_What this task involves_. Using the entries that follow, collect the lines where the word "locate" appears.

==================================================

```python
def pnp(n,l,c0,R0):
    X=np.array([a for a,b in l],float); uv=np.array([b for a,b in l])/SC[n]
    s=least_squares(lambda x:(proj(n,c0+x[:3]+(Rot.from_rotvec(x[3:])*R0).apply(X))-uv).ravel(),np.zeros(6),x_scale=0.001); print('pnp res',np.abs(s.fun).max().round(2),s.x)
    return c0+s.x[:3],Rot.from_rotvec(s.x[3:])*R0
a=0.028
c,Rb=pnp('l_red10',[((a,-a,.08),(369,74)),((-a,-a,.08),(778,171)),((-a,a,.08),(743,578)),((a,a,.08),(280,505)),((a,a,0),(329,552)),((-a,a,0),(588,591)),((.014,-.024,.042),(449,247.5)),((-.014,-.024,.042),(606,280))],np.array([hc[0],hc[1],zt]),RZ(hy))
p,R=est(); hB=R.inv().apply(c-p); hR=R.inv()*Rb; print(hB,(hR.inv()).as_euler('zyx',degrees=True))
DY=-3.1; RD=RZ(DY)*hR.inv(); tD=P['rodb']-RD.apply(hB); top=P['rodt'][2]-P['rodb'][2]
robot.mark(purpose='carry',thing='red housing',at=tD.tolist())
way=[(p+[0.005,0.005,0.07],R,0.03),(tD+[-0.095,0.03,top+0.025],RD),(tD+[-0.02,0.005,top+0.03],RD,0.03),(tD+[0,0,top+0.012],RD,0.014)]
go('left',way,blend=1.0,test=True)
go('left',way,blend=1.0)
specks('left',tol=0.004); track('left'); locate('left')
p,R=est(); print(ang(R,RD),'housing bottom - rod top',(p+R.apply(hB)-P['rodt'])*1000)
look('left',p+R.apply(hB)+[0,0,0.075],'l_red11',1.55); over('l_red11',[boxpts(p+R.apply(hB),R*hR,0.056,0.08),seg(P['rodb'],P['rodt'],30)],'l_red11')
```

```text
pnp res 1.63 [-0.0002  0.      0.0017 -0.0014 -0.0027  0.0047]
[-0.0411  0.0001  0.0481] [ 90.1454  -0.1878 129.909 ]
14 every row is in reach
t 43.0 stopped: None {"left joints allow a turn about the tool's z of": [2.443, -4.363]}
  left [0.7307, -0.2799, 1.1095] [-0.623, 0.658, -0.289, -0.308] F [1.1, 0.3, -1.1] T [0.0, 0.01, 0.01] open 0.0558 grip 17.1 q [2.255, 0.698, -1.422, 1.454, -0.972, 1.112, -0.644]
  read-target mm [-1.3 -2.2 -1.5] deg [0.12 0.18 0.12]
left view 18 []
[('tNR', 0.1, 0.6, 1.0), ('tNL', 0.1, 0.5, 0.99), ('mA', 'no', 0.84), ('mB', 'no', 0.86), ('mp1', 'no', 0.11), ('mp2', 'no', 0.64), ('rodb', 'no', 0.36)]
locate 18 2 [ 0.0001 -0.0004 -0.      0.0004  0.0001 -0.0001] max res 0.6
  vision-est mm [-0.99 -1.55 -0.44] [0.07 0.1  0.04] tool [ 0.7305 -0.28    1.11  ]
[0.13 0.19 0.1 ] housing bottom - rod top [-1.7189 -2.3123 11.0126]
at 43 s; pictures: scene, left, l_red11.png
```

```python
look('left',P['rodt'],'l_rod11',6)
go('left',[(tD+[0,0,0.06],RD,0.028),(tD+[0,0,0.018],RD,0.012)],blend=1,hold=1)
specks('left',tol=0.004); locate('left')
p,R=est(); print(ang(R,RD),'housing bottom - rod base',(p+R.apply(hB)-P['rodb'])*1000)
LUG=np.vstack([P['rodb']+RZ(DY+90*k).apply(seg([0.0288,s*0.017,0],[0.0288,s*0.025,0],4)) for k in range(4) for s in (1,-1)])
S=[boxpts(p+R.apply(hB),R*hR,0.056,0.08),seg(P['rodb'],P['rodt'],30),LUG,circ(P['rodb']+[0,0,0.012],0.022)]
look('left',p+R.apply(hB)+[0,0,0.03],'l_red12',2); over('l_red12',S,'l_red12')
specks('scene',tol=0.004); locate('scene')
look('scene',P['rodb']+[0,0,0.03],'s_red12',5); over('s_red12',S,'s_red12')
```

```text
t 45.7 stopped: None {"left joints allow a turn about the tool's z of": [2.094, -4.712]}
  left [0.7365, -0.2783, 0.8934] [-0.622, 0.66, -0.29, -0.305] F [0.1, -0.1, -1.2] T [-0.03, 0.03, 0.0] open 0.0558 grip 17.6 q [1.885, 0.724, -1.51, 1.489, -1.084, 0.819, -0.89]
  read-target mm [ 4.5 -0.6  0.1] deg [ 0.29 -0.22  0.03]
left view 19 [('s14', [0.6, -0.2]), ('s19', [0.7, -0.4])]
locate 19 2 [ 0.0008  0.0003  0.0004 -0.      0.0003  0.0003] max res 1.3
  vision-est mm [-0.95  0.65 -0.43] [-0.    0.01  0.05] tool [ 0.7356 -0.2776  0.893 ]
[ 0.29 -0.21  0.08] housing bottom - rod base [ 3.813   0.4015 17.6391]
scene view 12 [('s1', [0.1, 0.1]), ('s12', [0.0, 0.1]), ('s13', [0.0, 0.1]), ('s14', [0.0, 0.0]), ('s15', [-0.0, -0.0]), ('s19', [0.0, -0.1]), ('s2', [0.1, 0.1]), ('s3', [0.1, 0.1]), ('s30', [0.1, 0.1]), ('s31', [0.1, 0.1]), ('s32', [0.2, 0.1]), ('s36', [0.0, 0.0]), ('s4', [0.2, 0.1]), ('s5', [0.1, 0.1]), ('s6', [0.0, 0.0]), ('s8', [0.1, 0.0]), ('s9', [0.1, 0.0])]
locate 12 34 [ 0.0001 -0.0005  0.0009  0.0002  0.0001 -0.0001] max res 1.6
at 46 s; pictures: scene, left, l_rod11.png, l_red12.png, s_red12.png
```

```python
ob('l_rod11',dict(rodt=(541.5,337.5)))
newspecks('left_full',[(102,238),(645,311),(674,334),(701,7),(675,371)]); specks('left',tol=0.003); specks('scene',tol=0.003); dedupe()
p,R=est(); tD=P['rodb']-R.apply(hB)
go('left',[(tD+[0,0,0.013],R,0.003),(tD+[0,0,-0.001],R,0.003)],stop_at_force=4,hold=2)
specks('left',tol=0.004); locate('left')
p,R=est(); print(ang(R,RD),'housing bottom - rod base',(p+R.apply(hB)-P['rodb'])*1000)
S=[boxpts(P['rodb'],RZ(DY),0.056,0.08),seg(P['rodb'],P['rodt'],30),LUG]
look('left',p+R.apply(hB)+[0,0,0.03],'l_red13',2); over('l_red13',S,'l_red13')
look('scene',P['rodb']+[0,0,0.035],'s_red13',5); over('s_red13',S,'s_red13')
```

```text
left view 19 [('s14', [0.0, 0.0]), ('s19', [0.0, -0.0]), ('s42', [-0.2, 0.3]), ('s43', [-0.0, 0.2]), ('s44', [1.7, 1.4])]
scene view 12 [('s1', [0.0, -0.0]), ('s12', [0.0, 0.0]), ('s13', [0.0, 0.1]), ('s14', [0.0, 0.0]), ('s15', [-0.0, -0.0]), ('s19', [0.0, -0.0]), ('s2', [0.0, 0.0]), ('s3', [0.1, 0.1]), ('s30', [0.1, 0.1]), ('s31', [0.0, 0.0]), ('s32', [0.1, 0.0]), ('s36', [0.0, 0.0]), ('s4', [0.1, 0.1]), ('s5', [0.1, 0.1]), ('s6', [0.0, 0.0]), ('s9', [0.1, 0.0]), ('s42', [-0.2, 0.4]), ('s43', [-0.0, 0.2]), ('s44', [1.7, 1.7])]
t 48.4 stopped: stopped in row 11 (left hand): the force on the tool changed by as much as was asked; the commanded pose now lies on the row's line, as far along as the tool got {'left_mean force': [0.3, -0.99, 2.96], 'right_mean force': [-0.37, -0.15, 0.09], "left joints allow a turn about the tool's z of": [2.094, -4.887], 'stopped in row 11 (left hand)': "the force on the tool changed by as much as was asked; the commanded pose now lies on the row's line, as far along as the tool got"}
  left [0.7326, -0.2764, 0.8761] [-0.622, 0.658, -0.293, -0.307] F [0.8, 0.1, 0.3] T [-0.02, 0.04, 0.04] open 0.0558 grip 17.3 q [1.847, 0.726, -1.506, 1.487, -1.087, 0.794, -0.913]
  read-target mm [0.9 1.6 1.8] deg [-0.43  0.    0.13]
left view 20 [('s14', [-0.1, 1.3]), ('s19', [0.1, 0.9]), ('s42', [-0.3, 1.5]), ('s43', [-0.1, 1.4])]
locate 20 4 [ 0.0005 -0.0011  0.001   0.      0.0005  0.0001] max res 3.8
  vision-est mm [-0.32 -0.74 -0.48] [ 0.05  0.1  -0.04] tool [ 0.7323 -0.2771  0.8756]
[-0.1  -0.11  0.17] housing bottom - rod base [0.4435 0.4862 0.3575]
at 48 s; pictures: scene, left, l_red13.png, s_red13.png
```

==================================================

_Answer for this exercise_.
specks('left',tol=0.004); track('left'); locate('left')
locate 18 2 [ 0.0001 -0.0004 -0.      0.0004  0.0001 -0.0001] max res 0.6
specks('left',tol=0.004); locate('left')
specks('scene',tol=0.004); locate('scene')
locate 19 2 [ 0.0008  0.0003  0.0004 -0.      0.0003  0.0003] max res 1.3
locate 12 34 [ 0.0001 -0.0005  0.0009  0.0002  0.0001 -0.0001] max res 1.6
specks('left',tol=0.004); locate('left')
locate 20 4 [ 0.0005 -0.0011  0.001   0.      0.0005  0.0001] max res 3.8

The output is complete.